The “Inner Eyes” of Philosophical Skepticism 168
Volume 78 Issue 3
The “Inner Eyes” of Philosophical Skepticism
Nassim Noroozi
McGill University
In an insightful attempt to specify relations among certain varieties of
philosophical skepticism in “Philosophical Skepticism, Racial Justice, and US
Education Policy,” Derek Gottlieb observes the legacy of Descartes’ skepticism
about the capacity of other minds not just in colonial normative establishments
(for example, hierarchies about what constitutes the “ideal human”), but also in
attempts to provide correctives to those established norms (namely in educational
policies that aim to provide correctives and substantive equality).

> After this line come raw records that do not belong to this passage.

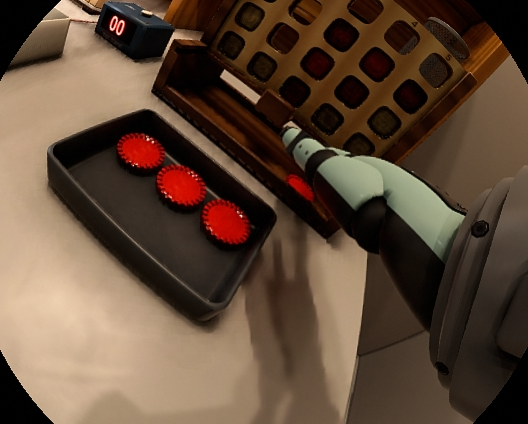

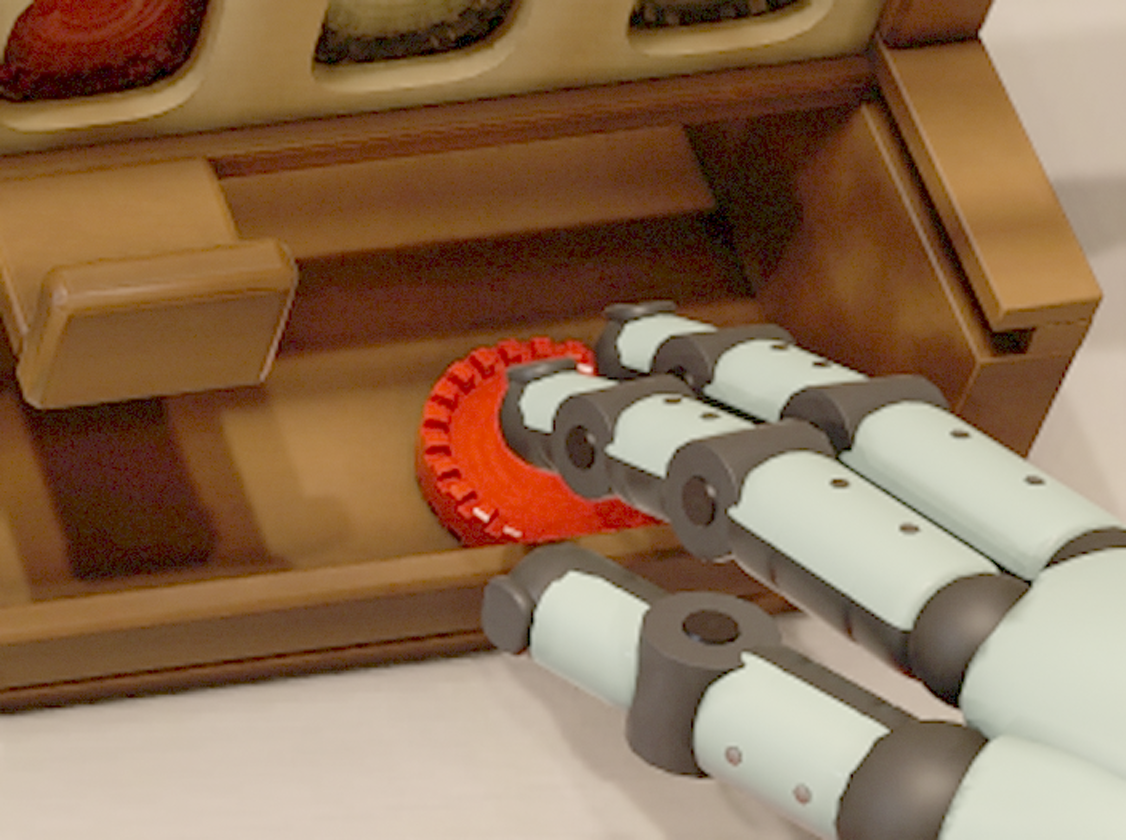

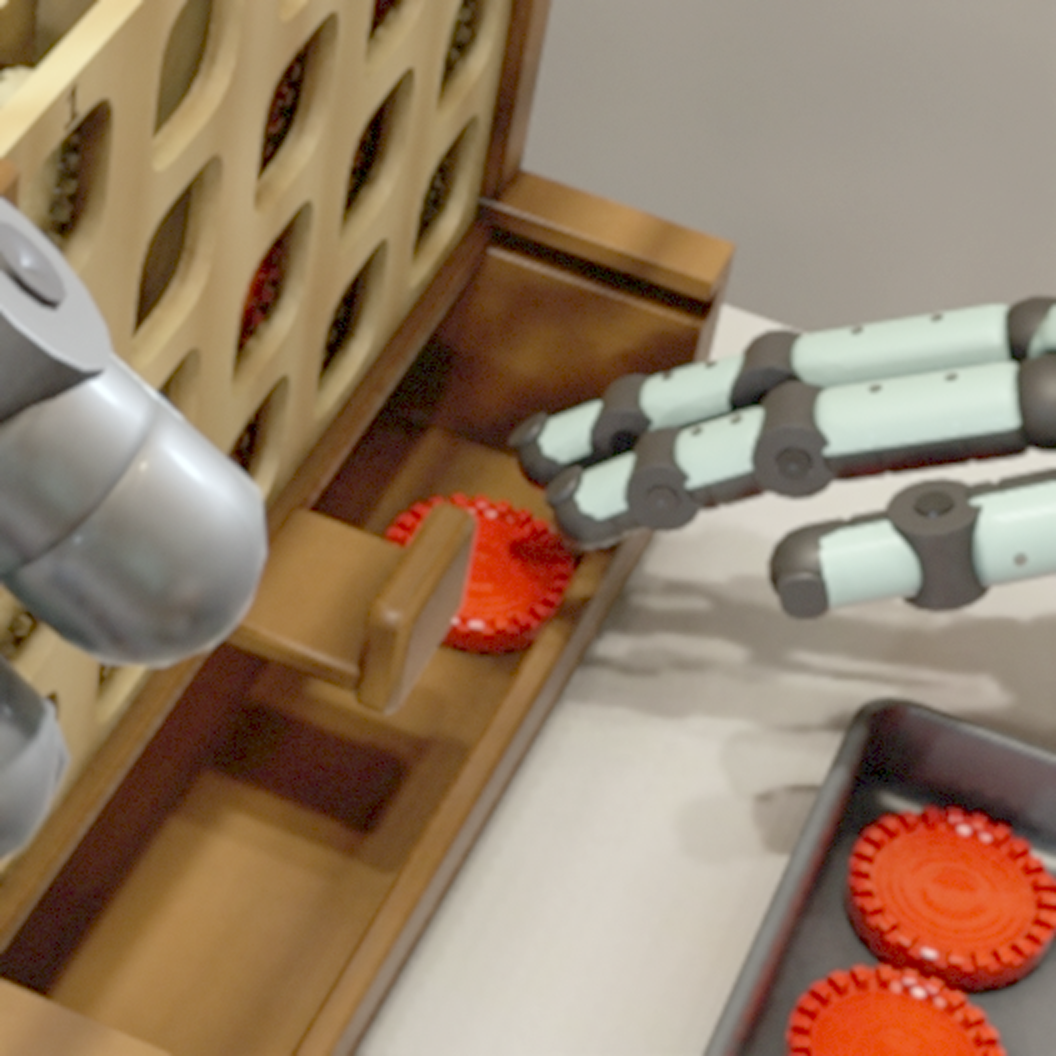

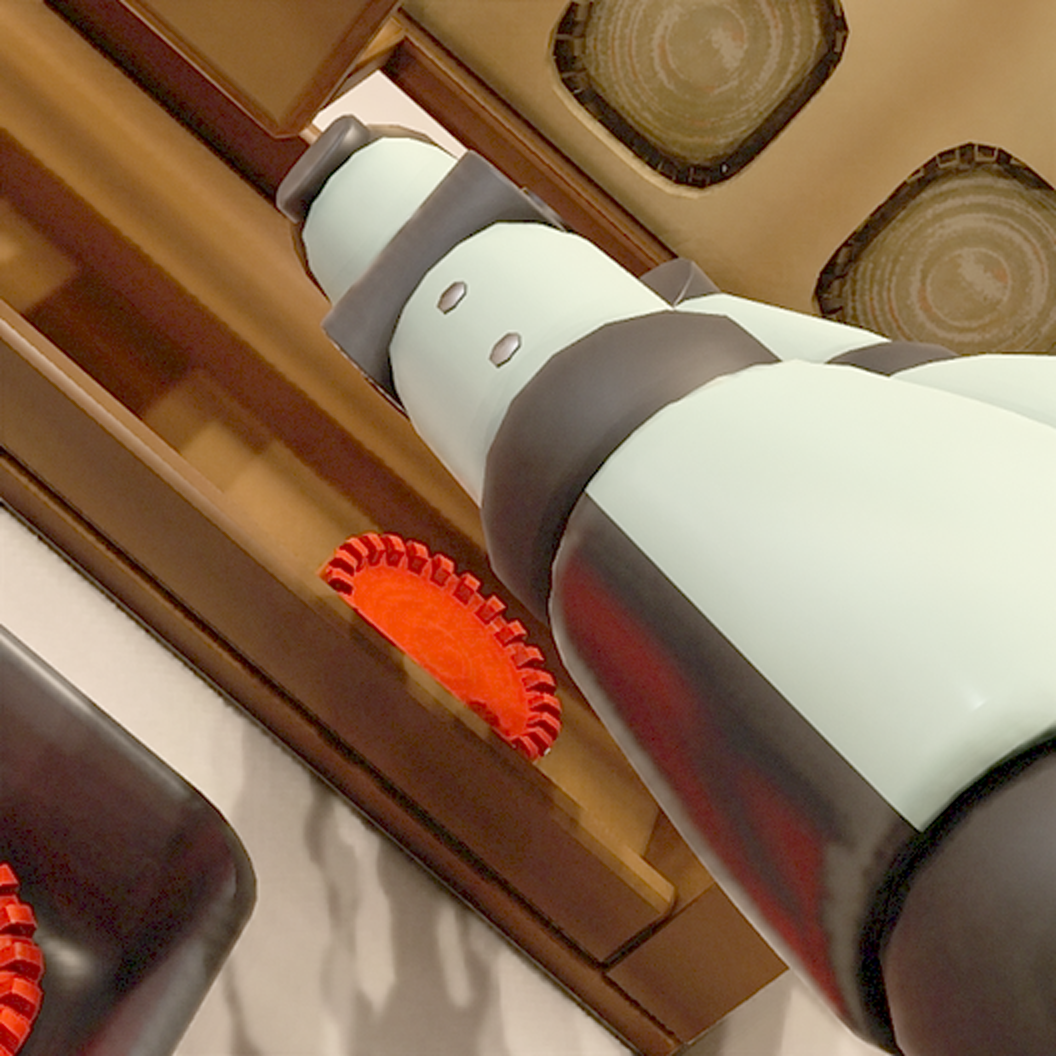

Gottlieb’s section titled “What I Mean by Skepticism” comprises the
theoretical scaffold for the hypothesis of the paper and sculpts the subsequent
analytical trajectory for critiquing the harm of Cartesian doubt as well as the
correctives to overcome such harm especially as they extend to educational
policies. This section is a fundamental part of the paper as it essentially de-
termines the type of possibilities and horizons for thinking and theorizing
for overcoming racial injustice. Philosophical skepticism (I have to interject:
Western Philosophical Skepticism) is seen as having two forms; academic and
Pyrrhonian, with the academic one—nourished by Cartesian doubt—having
formed the trope for modern science.
In Gottlieb’s paper the material grounds for the critique of academic
skepticism is comprised of Strauss’ idea of academic skepticism being “industri-
ous,” and Wittgenstein’s worry about how efforts to solve it continue its work of
denial.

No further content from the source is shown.